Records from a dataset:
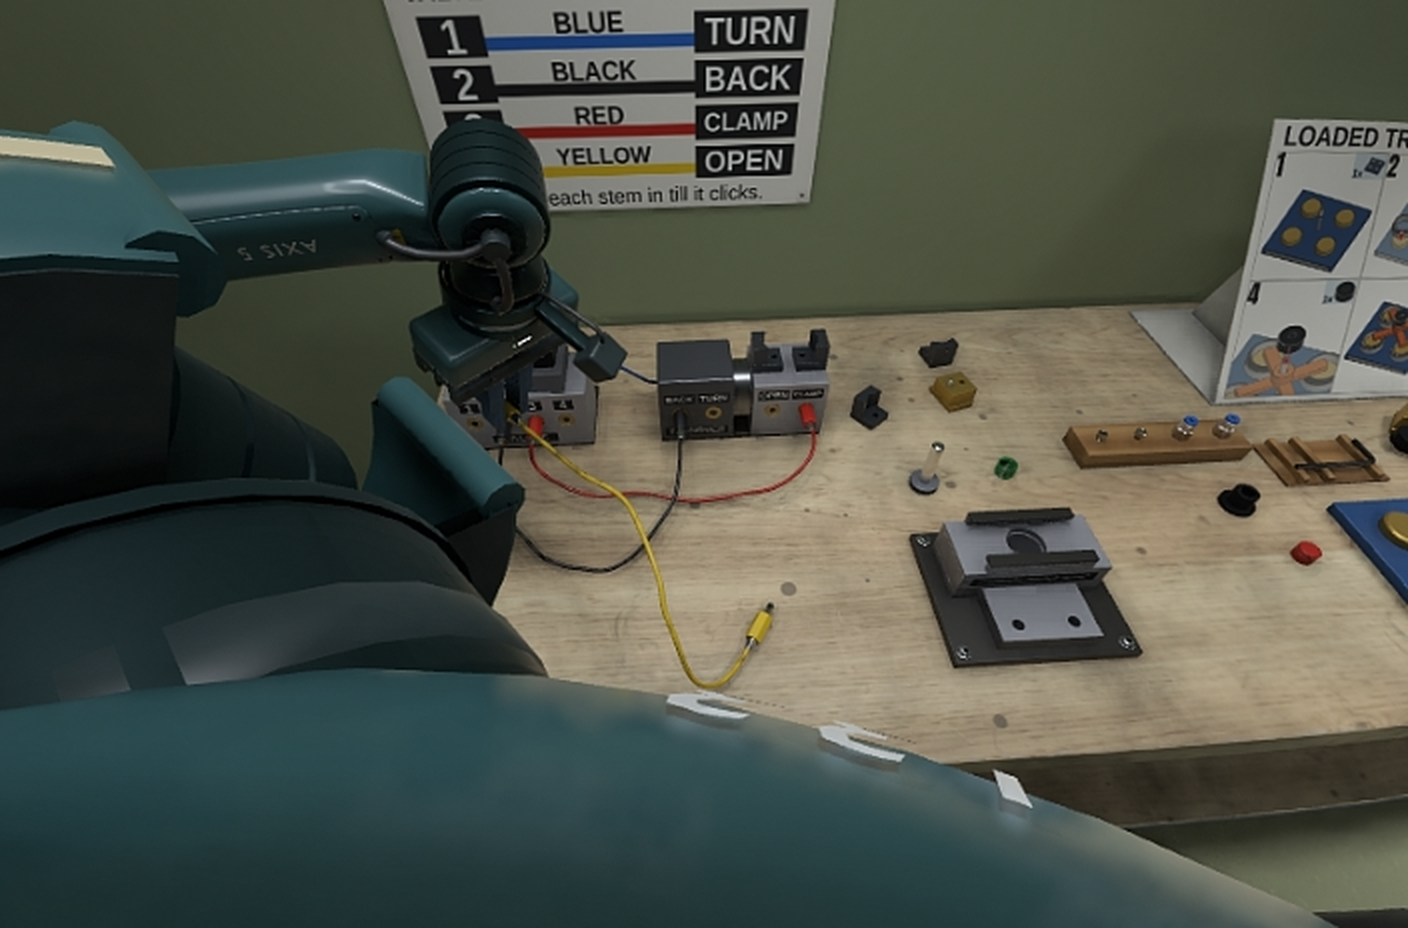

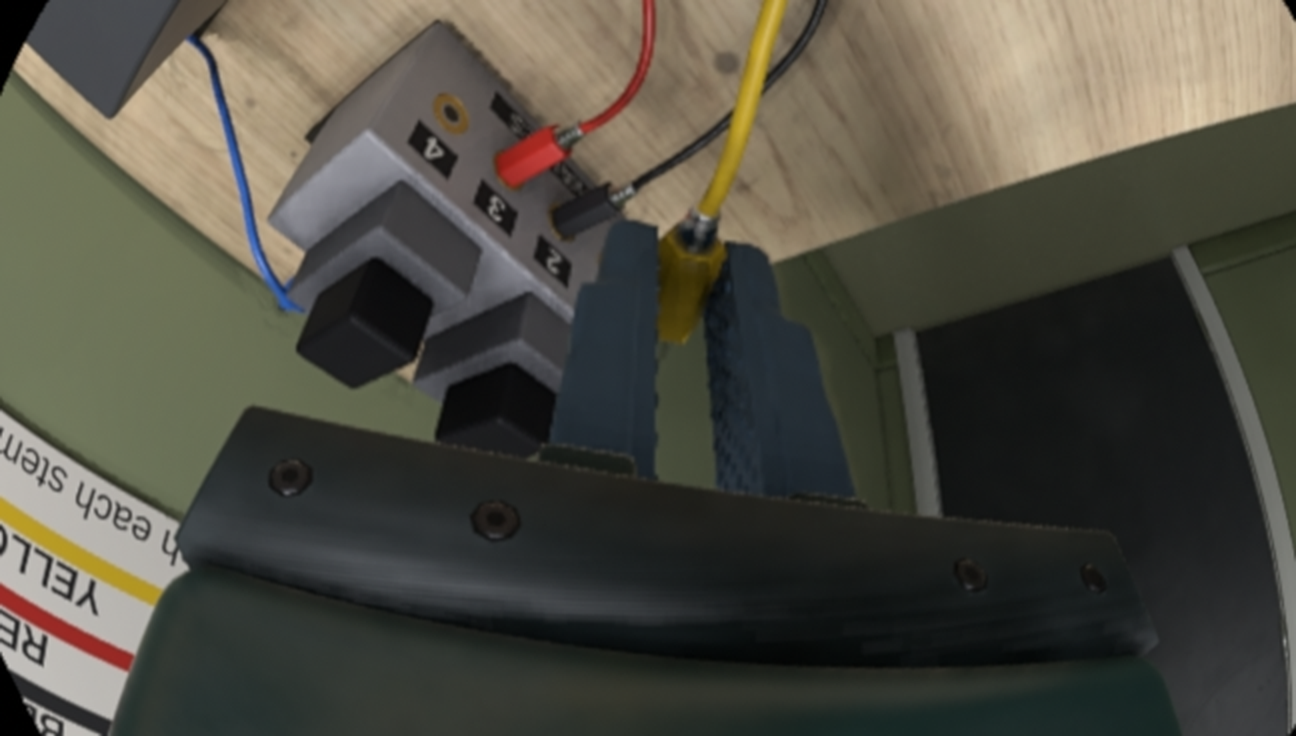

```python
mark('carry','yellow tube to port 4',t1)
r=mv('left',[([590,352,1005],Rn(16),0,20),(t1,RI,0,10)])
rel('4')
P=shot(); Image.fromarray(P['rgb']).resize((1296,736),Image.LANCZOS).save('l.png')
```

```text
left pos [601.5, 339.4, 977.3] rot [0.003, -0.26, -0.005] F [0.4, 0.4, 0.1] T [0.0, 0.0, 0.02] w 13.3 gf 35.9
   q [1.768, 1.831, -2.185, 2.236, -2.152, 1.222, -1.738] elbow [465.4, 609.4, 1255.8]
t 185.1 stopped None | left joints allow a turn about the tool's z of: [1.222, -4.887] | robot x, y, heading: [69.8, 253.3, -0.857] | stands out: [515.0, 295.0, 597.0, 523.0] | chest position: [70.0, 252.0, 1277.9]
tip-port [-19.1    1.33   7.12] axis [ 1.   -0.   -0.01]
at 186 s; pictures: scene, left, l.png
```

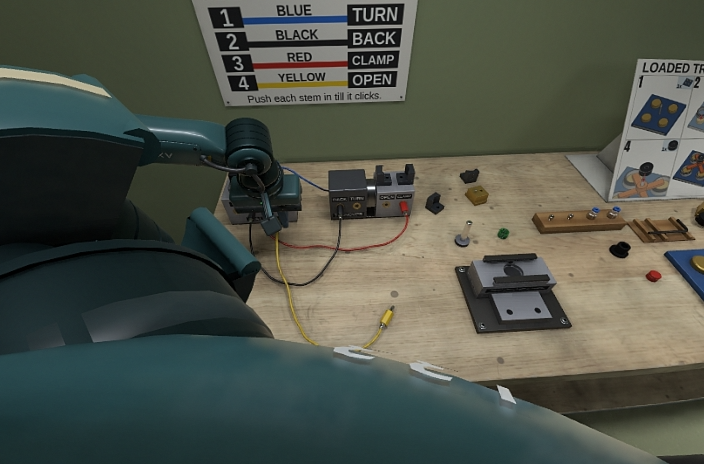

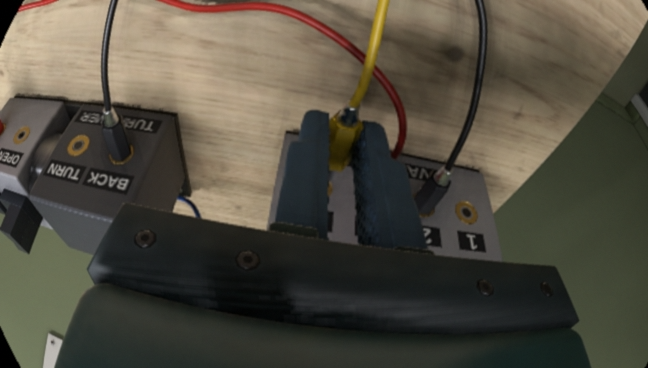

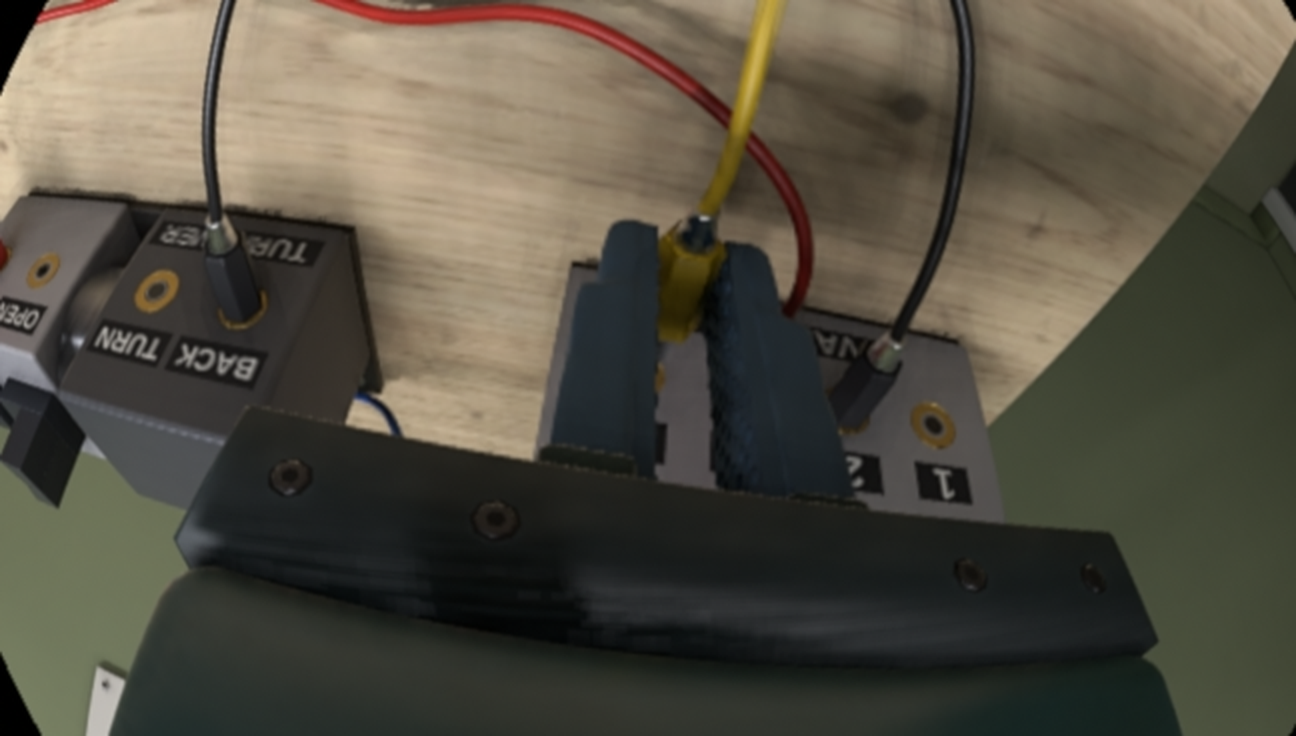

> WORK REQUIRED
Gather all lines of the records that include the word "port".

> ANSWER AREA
mark('carry','yellow tube to port 4',t1)
tip-port [-19.1    1.33   7.12] axis [ 1.   -0.   -0.01]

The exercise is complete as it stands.